Ce n’est pas les effets du champagne qui déclenchent une bouffée de chaleur et un grand vide dans sa tête. Il ne peut y croire…
Il allume sa télévision sur BFM TV.
Le président du jury annonce que le prix de l’année est attribué à Angela Maduros, une Philippine, professeur d’Université dans son pays qui a préféré quitter son archipel victime de persécution des autorités. Elle est en France depuis une dizaine d’années et s’est parfaitement intégrée !
J.E.E. s’écroule, évanoui : Véronica Mostador est là, souriante devant les micros tendus vers elle, remerciant le jury dans un français impeccable …
Je peux supposer que, comme les comédiens de l’actor studio, Veronica a voulu se tremper dans l’univers de l’auteur à succès.
J’ai trouvé ce texte agréable à lire, bien écrit, mais je reste un peu déçu de ne pas en savoir davantage sur ce que tramait Veronica et sur les dessous de cette affaire…

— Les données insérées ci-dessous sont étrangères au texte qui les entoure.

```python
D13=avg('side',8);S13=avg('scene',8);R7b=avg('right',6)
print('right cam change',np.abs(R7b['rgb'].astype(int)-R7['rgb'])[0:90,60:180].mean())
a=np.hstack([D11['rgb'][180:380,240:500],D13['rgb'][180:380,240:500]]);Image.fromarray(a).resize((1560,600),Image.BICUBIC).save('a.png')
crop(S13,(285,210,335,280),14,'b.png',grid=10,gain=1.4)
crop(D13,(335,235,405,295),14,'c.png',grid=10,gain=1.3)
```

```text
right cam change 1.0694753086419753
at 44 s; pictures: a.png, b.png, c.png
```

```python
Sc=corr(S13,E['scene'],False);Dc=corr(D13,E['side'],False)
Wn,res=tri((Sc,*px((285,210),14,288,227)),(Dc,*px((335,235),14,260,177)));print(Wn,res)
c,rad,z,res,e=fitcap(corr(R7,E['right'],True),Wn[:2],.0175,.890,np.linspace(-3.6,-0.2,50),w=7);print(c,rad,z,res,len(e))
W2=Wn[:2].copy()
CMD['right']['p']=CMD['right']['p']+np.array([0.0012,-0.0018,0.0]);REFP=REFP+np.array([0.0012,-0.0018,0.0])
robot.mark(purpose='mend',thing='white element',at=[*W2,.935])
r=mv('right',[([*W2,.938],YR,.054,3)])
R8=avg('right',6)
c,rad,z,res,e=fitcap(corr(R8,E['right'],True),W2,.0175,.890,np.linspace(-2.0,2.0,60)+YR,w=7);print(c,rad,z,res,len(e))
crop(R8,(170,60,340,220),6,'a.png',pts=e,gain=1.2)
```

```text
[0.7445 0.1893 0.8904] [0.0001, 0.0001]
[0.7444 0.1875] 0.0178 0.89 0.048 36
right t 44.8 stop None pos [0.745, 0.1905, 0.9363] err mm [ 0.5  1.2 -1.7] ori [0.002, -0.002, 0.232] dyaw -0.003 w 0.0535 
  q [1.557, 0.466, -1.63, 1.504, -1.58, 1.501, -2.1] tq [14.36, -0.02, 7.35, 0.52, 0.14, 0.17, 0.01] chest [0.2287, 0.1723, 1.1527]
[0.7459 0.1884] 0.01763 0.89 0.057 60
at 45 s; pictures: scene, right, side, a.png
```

L’histoire pourrait être une belle évocation du péché d’orgueil, et aussi d’une frustration qui n’est pas sans me rappeler la parabole des ouvriers de la onzième heure.
Une nouvelle agréable à lire et délicieuse de persiflage sur un certain milieu germano-pratin persuadé de sa supériorité. Il n’est pas déplaisant de voir JEE recevoir une leçon d’humilité. Cependant comme Hermano, je reste sur ma faim. Une personne aussi fine et cultivée que Angela / Veronica avait forcément une idée derrière la tête en se faisant embaucher par le grand homme ? Le sujet de son roman aurait-il à voir avec ‘intimité d’une célébrité littéraire imbue de sa personne ? Ou pas ?
Hermano, Line je suis désolé de vous frustrer en ne vous donnant pas plus de détails sur Véronica Mostador, mais je dois avouer que c’est volontaire. Je veux ainsi laisser au lecteur la possibilité de cogiter sur les raisons de mon personnage à intervenir dans cette histoire. Je pense que vous avez imaginé tous deux un scénario plausible, qui en plus doit convenir à votre ressenti…
Un récit très bien mené et très agréable à lire, qui semble ancré dans la réalité, à la fois par le style et des inventions très vraisemblables. JEE m’a fait pensé à un certain J d’O, lui aussi issu d’une “grande” famille, très médiatisé et grand séducteur. Le chute m’a surpris et me pose une question sur la rédaction des nouvelles. Je n’ai lu aucun traité la-dessus et peut-être la réponse se trouve-t-elle dans l’un d’entre eux. Doit-on donner quelques indices, plus ou moins cachés, qui permettront au lecteur averti, mais malgré tout surpris par le dénouement, de se dire à la fin : “Ah ! Oui ! Mais pourquoi n’ai-je pas deviné ?”. Tu as choisi ici de ne pas le faire et le mystère de Véronica reste entier, livré comme tu l’as écrit à l’imagination du lecteur.
J’ai beaucoup aimé ce texte, et son ton ironique sur la vanité qui pourrait bien hanter parfois le milieu littéraire.